The remains of fortifications near the 1st Australian Division Memorial
As we’ve toured this area we have noted the virgin of Albert, famous of course as the leaning virgin.  The story is recapped for us, refreshing memories or in some cases imparting new information.
Cold. Rain. It’s even more than usually pleasurable to retire to the plush Hotel Beatus.  Our trips homeward in the evening and here and there during the days of touring are lightened by Bills “breathy” travel companion. Her name is Sophie and you get the distinct impression she’d like to be giving directions to somewhere where she can be alone with Bill.  She seems to take particular pleasure in offering to help him with his change if ever we have a need to travel on a tollway.  These GPS device voices provide us with much hilarity.  Every now and then and increasingly as Anzac Day arrangements become critical there is discussion between Bill and Chris about the arrangements for tomorrow morning.  Parking and drop off arrangements have been changed this year. Requirements are as clear as mud.  Some in the other group have reserved seating and arranged a permit to ferry the elderly men up to the memorial for a close drop off and pick up, but it’s not clear whether Bill will be able to drop us younger able bodied folk up where the coaches deliver their cargo.  As we drive and discuss it, the gendarmes will be out in force at check points. It’s entirely unclear what they may allow us to do. E comes up with a practical solution.  Change the tomtom to the Aussie voice.  What sort of instructions would the Aussie tomtom voice give under the circumstances? E suspects the Aussie navigator voice might go something like “bugger the coppers!Drop off at the bloody memorial!”  We are all in stitches at E’s humourous GPS imitation… really we’re easy. We will do what we have to do.
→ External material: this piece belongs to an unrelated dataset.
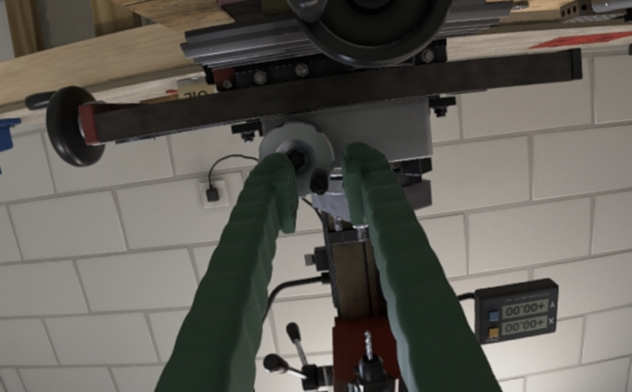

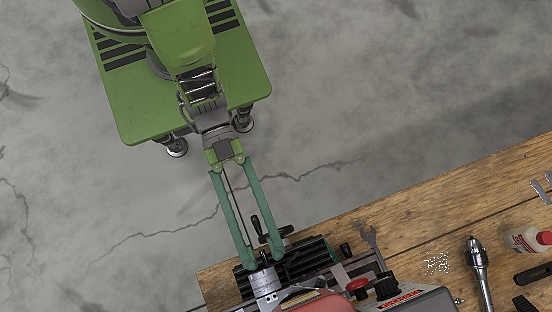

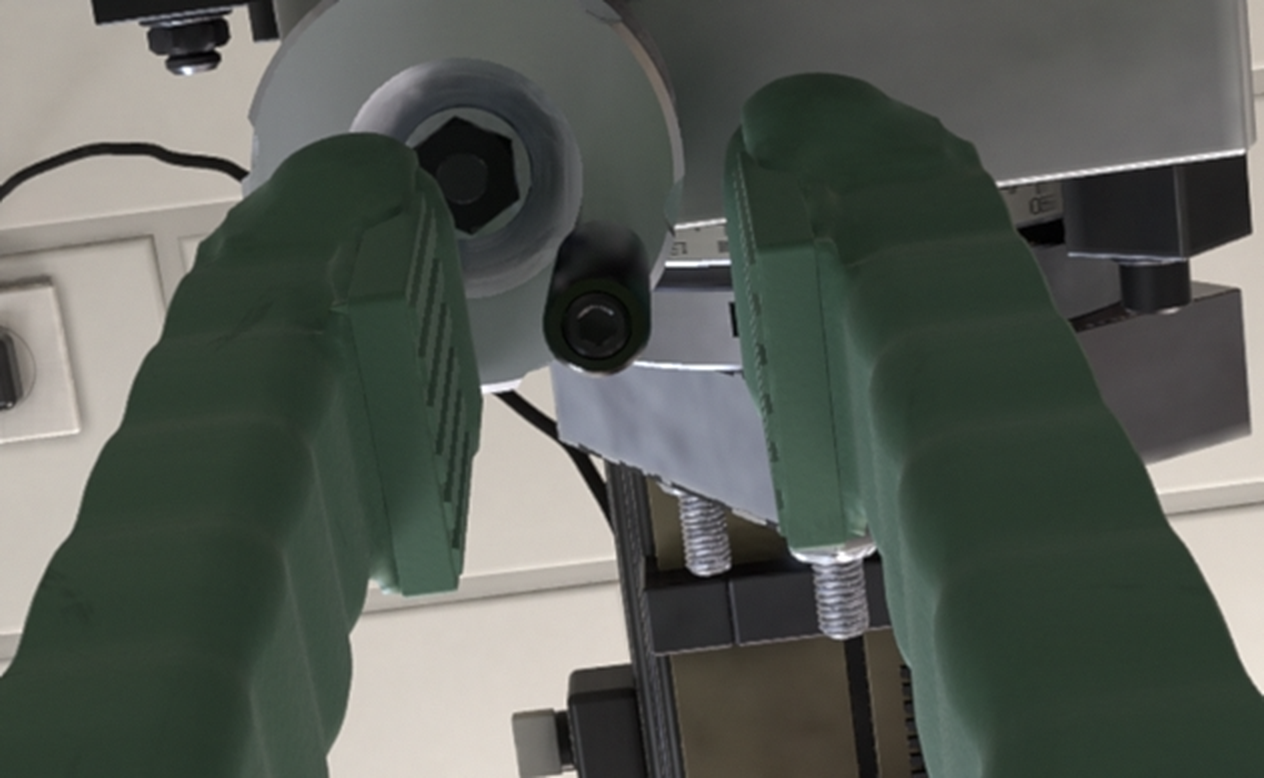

Dinner is early and with much laughter.  One of the other group is a funny b*st*rd. His Dad has slowed down a bit, but the son is clearly a chip off the old block.  Between him and his dad they keep us laughing all through our dinner and after and bring out the witty banter from others among the younger men. I particularly enjoyed one come back from the father, when his son is teasing him mercilessly about his age and infirmity... "Would you like a glass of red wine son?  How would you like it served?"  But we can’t stay up laughing all night.. our leaders set us the example and head to bed. We have a ridiculously early start tomorrow.  Be at breakfast at 3 am please.